There are also those who feel that multiple therapy itself, regardless if false-memory techniques are used, leads to false consciousness (for they feel that multiple personalities do not exist). Hacking writes, “They accept that the patient has produced this version of herself: a narrative that includes dramatic events, a causal story of the formation of alters, and an account of the relationships between the alters. That is a self-consciousness; that is a soul. […] in their hearts they suspect that the outcome of multiple therapy is a type of false consciousness” (266). False consciousness is bad in itself, and the sciences of memory allow for the possibility of false consciousness.

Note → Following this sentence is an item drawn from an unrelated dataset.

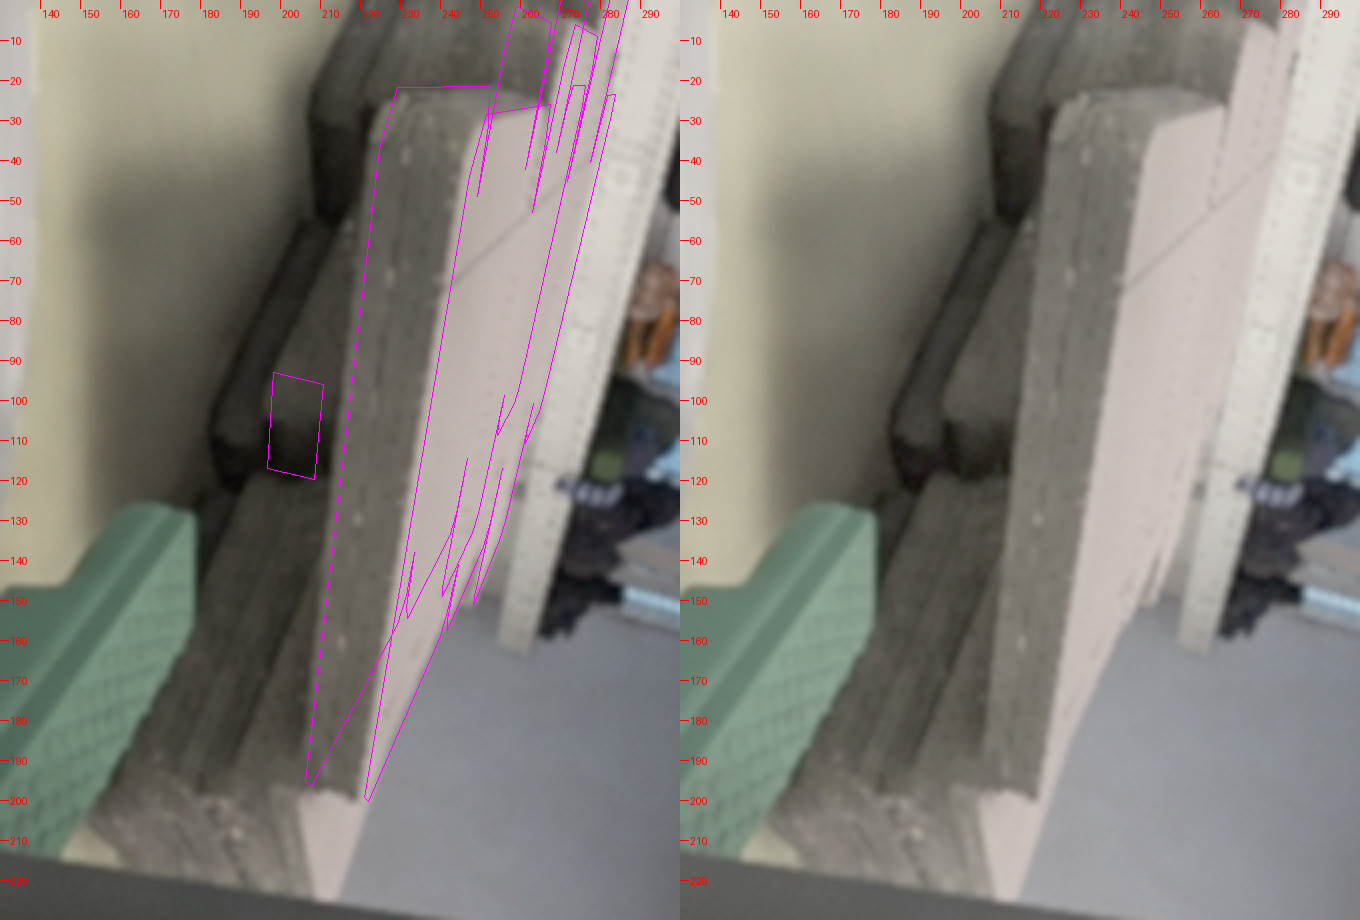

Hacking’s argument is valuable because it raises ethical concerns about multiple therapy and false consciousness. Hacking offers views from all sides. The area of study is not one where there are clear cut answers. One thing that Hacking makes clear is that “Our memories are not (all there is to) our identities” (221). The soul of a multiple needs nurturing, and it will not be satisfied simply by obtaining facts about memories. The sciences of memory have led to false consciousness through the implanting of false memories. It may have also led to false consciousness by multiple therapy itself. Psychologists and psychiatrists need to seriously question their approaches to treating multiple personalities as well as their science of memory. If we are going to help people to know who they are we must avoid false consciousness. Unfortunately Hacking does not give a solution to the problems of multiple personality disorder, but he does show us that the direction we need to move in should not rely on the sciences of memory.
Works Cited
Hacking, Ian. Rewriting the Soul. Princeton, New Jersey: Princeton University Press,
1995.
New Diet Trick: Induce Bad Memory. Aug 3, 2005. Wired News. Aug 4, 2005.